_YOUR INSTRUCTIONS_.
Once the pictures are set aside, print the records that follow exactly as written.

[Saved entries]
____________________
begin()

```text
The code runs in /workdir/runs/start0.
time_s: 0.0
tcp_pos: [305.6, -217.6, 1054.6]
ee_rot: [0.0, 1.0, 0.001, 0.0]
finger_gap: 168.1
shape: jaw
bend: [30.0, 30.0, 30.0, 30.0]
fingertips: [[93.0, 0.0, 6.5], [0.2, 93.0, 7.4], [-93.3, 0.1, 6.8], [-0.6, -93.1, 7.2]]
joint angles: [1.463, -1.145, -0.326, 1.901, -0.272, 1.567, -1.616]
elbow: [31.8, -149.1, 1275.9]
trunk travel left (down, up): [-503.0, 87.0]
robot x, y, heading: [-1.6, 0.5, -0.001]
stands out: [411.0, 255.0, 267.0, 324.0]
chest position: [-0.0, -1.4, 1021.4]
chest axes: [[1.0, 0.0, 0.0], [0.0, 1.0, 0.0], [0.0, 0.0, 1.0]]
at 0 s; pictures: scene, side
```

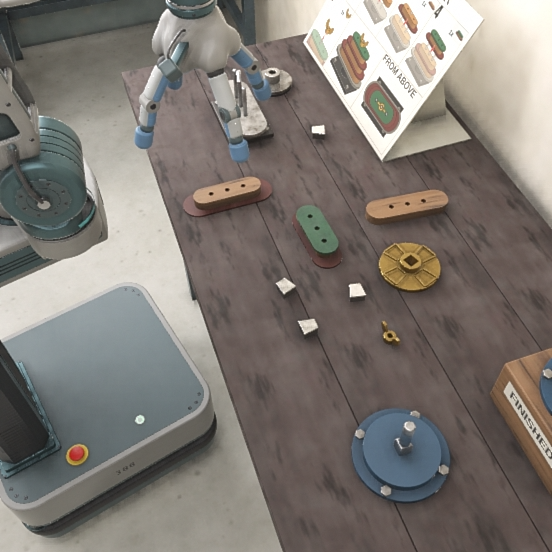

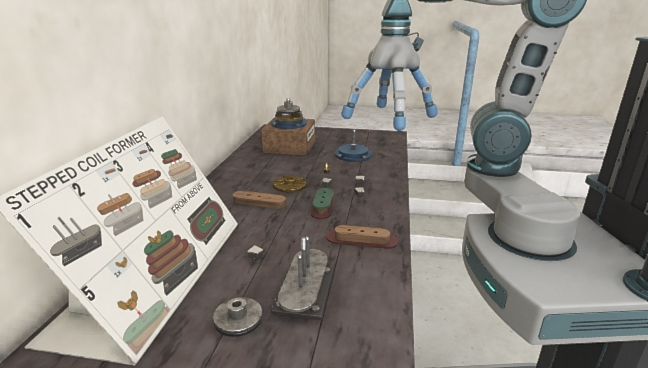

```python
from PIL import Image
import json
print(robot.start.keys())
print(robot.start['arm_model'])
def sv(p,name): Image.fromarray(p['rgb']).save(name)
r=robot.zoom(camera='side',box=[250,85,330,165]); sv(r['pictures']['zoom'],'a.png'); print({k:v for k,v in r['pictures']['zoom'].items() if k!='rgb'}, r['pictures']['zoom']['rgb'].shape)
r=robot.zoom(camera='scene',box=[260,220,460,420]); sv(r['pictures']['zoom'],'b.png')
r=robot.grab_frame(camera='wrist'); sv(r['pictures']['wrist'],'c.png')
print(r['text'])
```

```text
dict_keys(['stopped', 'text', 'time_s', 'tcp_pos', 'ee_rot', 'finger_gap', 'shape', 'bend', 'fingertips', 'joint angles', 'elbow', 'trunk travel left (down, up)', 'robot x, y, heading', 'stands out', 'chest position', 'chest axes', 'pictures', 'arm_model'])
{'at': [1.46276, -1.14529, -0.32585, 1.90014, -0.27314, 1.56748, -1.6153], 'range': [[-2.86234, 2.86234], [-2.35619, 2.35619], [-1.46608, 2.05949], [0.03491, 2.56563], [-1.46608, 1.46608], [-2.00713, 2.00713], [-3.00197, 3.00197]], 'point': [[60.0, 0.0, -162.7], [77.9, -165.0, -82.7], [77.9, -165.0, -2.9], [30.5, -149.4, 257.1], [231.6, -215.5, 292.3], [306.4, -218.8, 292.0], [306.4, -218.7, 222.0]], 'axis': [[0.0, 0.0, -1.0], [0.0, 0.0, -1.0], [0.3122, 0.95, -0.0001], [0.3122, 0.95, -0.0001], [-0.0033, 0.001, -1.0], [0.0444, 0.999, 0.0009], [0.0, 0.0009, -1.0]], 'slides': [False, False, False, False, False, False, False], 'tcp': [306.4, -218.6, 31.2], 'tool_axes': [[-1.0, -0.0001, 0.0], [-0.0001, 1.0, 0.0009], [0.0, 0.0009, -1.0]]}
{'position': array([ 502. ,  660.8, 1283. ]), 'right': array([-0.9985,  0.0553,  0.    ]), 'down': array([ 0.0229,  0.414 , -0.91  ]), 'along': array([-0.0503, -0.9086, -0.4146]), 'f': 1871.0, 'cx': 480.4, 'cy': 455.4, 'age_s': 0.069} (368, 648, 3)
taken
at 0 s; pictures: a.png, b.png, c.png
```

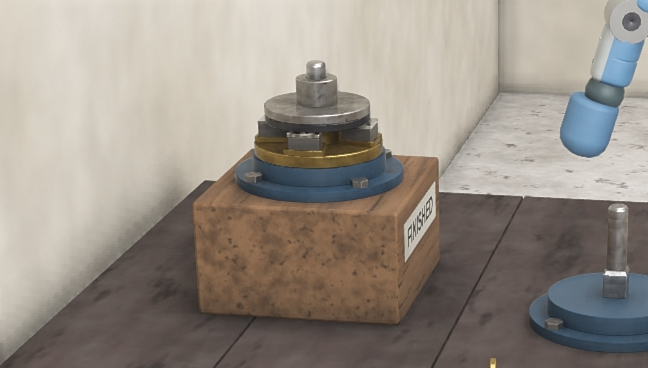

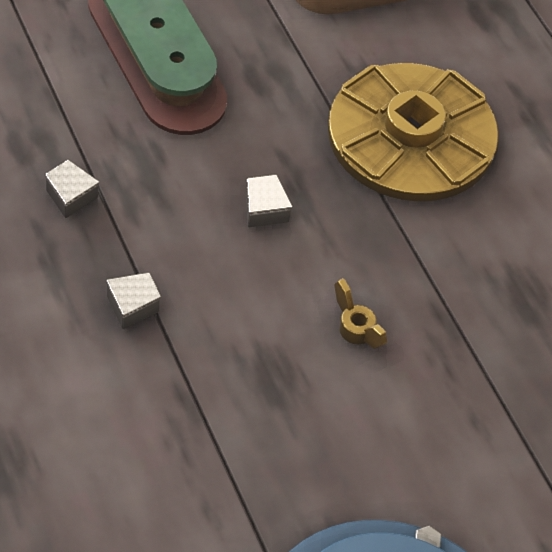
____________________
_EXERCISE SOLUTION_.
begin()

```text
The code runs in /workdir/runs/start0.
time_s: 0.0
tcp_pos: [305.6, -217.6, 1054.6]
ee_rot: [0.0, 1.0, 0.001, 0.0]
finger_gap: 168.1
shape: jaw
bend: [30.0, 30.0, 30.0, 30.0]
fingertips: [[93.0, 0.0, 6.5], [0.2, 93.0, 7.4], [-93.3, 0.1, 6.8], [-0.6, -93.1, 7.2]]
joint angles: [1.463, -1.145, -0.326, 1.901, -0.272, 1.567, -1.616]
elbow: [31.8, -149.1, 1275.9]
trunk travel left (down, up): [-503.0, 87.0]
robot x, y, heading: [-1.6, 0.5, -0.001]
stands out: [411.0, 255.0, 267.0, 324.0]
chest position: [-0.0, -1.4, 1021.4]
chest axes: [[1.0, 0.0, 0.0], [0.0, 1.0, 0.0], [0.0, 0.0, 1.0]]
at 0 s; pictures: scene, side
```



```python
from PIL import Image
import json
print(robot.start.keys())
print(robot.start['arm_model'])
def sv(p,name): Image.fromarray(p['rgb']).save(name)
r=robot.zoom(camera='side',box=[250,85,330,165]); sv(r['pictures']['zoom'],'a.png'); print({k:v for k,v in r['pictures']['zoom'].items() if k!='rgb'}, r['pictures']['zoom']['rgb'].shape)
r=robot.zoom(camera='scene',box=[260,220,460,420]); sv(r['pictures']['zoom'],'b.png')
r=robot.grab_frame(camera='wrist'); sv(r['pictures']['wrist'],'c.png')
print(r['text'])
```

```text
dict_keys(['stopped', 'text', 'time_s', 'tcp_pos', 'ee_rot', 'finger_gap', 'shape', 'bend', 'fingertips', 'joint angles', 'elbow', 'trunk travel left (down, up)', 'robot x, y, heading', 'stands out', 'chest position', 'chest axes', 'pictures', 'arm_model'])
{'at': [1.46276, -1.14529, -0.32585, 1.90014, -0.27314, 1.56748, -1.6153], 'range': [[-2.86234, 2.86234], [-2.35619, 2.35619], [-1.46608, 2.05949], [0.03491, 2.56563], [-1.46608, 1.46608], [-2.00713, 2.00713], [-3.00197, 3.00197]], 'point': [[60.0, 0.0, -162.7], [77.9, -165.0, -82.7], [77.9, -165.0, -2.9], [30.5, -149.4, 257.1], [231.6, -215.5, 292.3], [306.4, -218.8, 292.0], [306.4, -218.7, 222.0]], 'axis': [[0.0, 0.0, -1.0], [0.0, 0.0, -1.0], [0.3122, 0.95, -0.0001], [0.3122, 0.95, -0.0001], [-0.0033, 0.001, -1.0], [0.0444, 0.999, 0.0009], [0.0, 0.0009, -1.0]], 'slides': [False, False, False, False, False, False, False], 'tcp': [306.4, -218.6, 31.2], 'tool_axes': [[-1.0, -0.0001, 0.0], [-0.0001, 1.0, 0.0009], [0.0, 0.0009, -1.0]]}
{'position': array([ 502. ,  660.8, 1283. ]), 'right': array([-0.9985,  0.0553,  0.    ]), 'down': array([ 0.0229,  0.414 , -0.91  ]), 'along': array([-0.0503, -0.9086, -0.4146]), 'f': 1871.0, 'cx': 480.4, 'cy': 455.4, 'age_s': 0.069} (368, 648, 3)
taken
at 0 s; pictures: a.png, b.png, c.png
```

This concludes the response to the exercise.